Cosmic threesomes make some galaxies run away

Compact ellipticals orphaned by collision with intruder

galaxy intruder

ORPHAN MAKER  In this artwork, an "intruder" spiral galaxy (left and middle, red path) sidles up to a galaxy cluster where a compact elliptical revolves (cE orbit, blue path) next to its host, kicking the compact elliptical out of orbit before being devoured itself by the giant galaxy in the cluster center (right).

I. Chilingarian; images courtesy NASA, ESA, HubbleHeritage Team (STScI/AURA)

Galactic runaways called compact ellipticals may have been booted out of their homes by a stellar intruder. These small, dense galaxies are normally found cozied up to massive host galaxies that cannibalize their petite neighbors over billions of years. But a couple of strays have stumped astronomers, appearing millions of light-years away from any moochers.

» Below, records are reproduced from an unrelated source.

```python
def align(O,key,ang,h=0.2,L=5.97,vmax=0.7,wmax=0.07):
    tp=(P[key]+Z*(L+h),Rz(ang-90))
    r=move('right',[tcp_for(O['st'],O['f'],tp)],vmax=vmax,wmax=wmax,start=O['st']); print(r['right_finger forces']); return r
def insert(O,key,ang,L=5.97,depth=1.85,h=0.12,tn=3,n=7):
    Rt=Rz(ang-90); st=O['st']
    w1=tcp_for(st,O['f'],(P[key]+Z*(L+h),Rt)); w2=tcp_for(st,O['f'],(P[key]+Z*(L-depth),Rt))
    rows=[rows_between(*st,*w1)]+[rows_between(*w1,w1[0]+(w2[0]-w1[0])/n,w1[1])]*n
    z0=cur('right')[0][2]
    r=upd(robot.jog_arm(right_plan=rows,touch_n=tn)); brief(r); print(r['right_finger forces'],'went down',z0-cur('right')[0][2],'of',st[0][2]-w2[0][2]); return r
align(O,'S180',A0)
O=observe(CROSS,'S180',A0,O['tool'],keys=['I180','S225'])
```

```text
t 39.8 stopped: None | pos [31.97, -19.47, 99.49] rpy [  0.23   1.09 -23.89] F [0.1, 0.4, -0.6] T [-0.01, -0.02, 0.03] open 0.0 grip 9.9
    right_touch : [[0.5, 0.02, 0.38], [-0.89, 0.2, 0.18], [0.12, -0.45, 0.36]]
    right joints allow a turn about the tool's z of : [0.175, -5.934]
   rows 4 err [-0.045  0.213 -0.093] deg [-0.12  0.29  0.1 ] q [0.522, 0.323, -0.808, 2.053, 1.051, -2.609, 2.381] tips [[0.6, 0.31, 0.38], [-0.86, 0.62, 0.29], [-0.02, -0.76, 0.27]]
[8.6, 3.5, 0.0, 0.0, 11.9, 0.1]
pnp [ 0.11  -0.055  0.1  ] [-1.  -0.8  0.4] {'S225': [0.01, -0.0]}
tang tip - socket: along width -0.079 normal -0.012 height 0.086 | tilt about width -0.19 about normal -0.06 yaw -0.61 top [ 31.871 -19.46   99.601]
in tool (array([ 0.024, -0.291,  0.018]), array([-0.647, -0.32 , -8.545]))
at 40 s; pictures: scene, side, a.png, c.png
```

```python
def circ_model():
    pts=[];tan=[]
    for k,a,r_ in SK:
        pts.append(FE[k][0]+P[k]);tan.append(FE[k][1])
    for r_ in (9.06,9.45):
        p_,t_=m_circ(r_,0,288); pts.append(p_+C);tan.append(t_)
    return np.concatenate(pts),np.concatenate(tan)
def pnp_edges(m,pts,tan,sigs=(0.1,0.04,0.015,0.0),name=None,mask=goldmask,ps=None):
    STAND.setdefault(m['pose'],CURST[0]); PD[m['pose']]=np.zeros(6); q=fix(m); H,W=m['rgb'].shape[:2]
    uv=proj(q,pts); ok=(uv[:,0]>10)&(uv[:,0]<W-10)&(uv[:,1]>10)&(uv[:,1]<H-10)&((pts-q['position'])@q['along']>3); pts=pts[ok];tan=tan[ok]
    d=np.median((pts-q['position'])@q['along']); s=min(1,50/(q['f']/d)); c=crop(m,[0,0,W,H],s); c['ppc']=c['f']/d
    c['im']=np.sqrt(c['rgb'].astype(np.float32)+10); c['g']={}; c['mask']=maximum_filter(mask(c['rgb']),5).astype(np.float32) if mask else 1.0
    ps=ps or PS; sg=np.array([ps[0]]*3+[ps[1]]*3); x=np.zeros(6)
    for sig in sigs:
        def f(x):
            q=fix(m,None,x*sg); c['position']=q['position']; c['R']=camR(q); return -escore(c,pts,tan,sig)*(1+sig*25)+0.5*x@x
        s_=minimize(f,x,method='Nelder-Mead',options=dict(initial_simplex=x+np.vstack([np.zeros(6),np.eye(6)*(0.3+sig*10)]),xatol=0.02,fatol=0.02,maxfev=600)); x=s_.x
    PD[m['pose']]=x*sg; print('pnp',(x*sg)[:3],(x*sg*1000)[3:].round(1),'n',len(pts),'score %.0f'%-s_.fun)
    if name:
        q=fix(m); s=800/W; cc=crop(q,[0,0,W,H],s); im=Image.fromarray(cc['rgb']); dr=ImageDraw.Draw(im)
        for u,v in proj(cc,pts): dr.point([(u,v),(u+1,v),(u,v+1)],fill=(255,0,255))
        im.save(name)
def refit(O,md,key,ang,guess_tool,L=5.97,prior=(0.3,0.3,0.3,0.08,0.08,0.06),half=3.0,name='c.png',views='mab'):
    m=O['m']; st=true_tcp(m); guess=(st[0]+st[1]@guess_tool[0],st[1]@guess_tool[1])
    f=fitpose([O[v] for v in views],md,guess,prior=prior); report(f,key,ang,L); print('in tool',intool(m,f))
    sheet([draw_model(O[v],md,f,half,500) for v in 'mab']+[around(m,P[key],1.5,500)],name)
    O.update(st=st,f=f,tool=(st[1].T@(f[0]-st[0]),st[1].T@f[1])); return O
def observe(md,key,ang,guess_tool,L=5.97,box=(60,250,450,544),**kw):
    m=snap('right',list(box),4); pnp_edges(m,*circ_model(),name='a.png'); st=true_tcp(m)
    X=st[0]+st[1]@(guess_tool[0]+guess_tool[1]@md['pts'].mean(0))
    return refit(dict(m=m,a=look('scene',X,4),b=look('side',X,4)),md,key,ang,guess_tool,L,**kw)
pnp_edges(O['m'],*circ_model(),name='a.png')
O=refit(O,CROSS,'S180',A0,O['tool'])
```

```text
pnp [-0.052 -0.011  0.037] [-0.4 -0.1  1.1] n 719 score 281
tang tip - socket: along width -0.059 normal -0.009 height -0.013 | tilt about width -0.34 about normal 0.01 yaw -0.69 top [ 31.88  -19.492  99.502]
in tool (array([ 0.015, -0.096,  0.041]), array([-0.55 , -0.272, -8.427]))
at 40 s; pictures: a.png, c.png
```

Igor Chilingarian and Ivan Zolotukhin of Moscow State University mined mountains of public astronomy data to show how a third galaxy could bump the small one out of the picture, making it an orphan. The researchers estimate that each compact elliptical, over the course of its lifetime as a galactic snack, will encounter three or four stellar intruders. That provides plenty of opportunity for a compact elliptical to then be knocked out of a host’s orbit, the researchers report in the April 24 Science.

The researchers pinpointed galaxies that showed signs of being previously gobbled, emitted little light and were far enough away to be orphans. The technique yielded 11 such runaways and added 184 compact ellipticals attached to host galaxies to the roughly 30 previously known. The team thinks this same phenomenon could explain the why some rare isolated dwarf galaxies also appear so far from any neighbors.

Editor’s note: This article was updated on April 24, 2015, to clarify that the image is a photo composite/illustration.